Quando cheguei, pedi pra Alexa tocar qualquer música do Department of Eagles, sentei no sofá e fiquei olhando em volta, tentando entender o que eu me tornei. Uma adulta. Responsável, normal, ainda, sim, com problemas mentais, mas que às vezes parecem ser de tanto se sentir normal num mundo de gente completamente doente mental.

Eu não quero mais muitas coisas do que eu queria, inclusive que já tive e vi que não eram nada demais. Eu já não sinto muita coisa que eu sentia, porque vivi e percebi que não era nada demais também. E que se alguma coisa acontecer, eu dou um jeito, porque como eu disse ano passado, depois de x coisa nada de pior podia acontecer. Aconteceu. Ficou tudo bem. Ah porque não sei o que não sei o que lá. Acontece também, e fica tudo bem depois. Eu vou fazer o quê?

Olhei mais perto no espelho enquanto pensava essas coisas, tentei entender porque minha cara parece tanto a de um bicho, porque meus olhos são tao grandes, porque tenho tanta sarda, que que tem dentro de mim? É alma, é? É consciência? Dá pra salvar e por numa IA, que vai aprender minha personalidade e ser engraçadinha com as pessoas quando eu não estiver mais aqui?

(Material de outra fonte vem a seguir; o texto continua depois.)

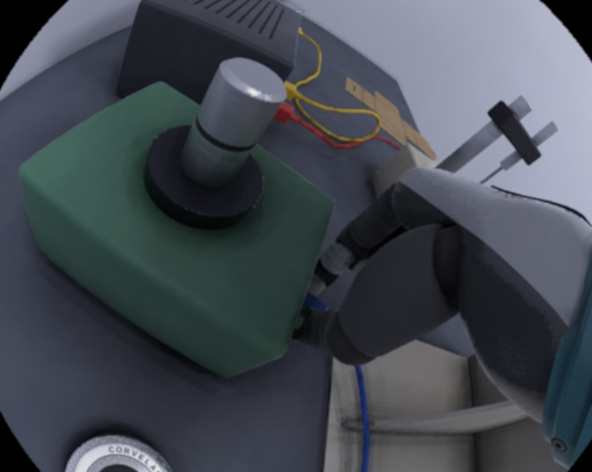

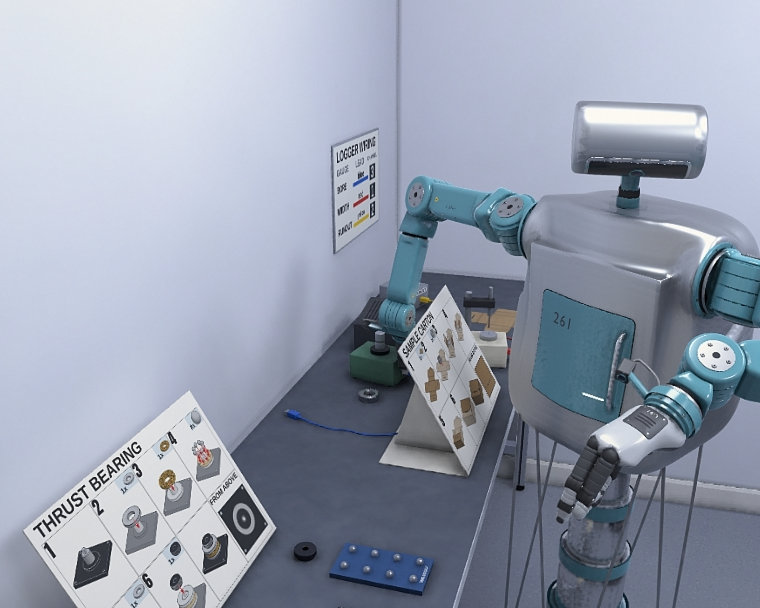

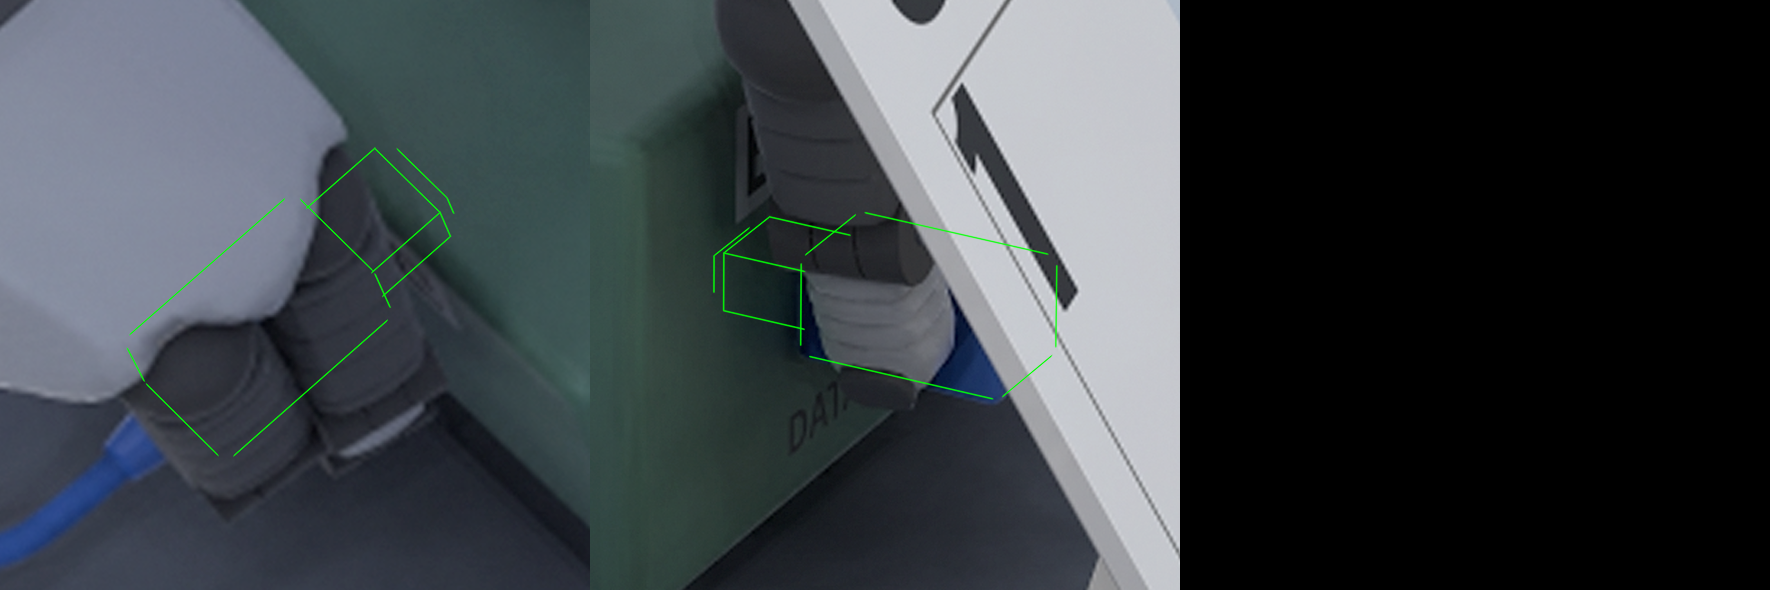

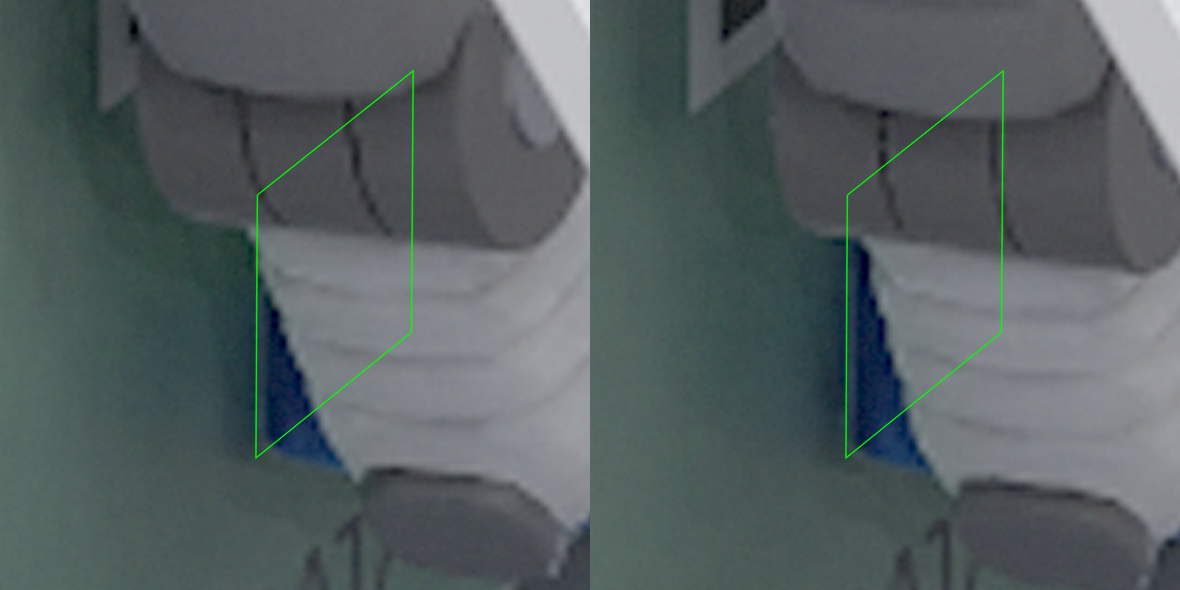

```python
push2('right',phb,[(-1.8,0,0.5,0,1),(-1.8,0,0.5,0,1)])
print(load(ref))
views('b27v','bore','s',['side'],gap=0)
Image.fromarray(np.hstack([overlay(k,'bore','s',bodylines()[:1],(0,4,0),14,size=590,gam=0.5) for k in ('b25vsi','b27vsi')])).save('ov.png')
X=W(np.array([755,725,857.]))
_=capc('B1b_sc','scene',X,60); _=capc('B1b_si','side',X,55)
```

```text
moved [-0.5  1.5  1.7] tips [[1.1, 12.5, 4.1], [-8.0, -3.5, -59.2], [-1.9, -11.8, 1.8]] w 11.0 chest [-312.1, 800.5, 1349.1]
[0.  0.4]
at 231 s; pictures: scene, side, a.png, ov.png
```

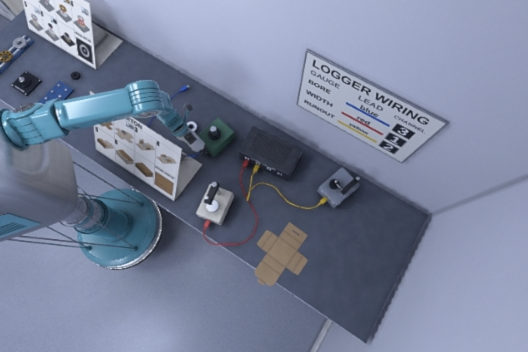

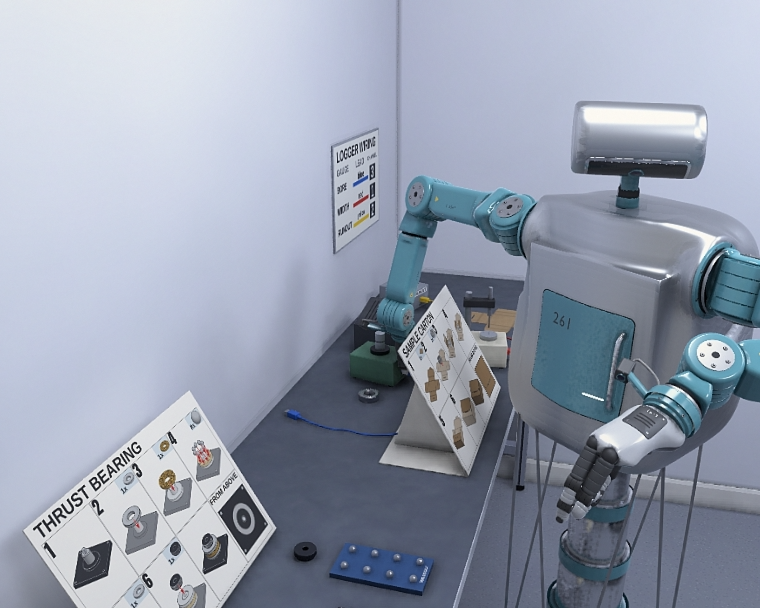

Cheguei numa conclusão que sei lá também, o pior que pode acontecer já vai acontecer de qualquer forma. Enquanto isso, eu só quero conseguir me conectar de verdade com todos os sentimentos que eu conseguir, e conhecer o máximo de pessoas que se sentem como eu me sinto, e já tá bom. Vai valer a pena aí. E eu vou olhar no espelho, respirar fundo, e pensar, rapaz mas cê é doida demais hein bichinha? É isso aí, marcha.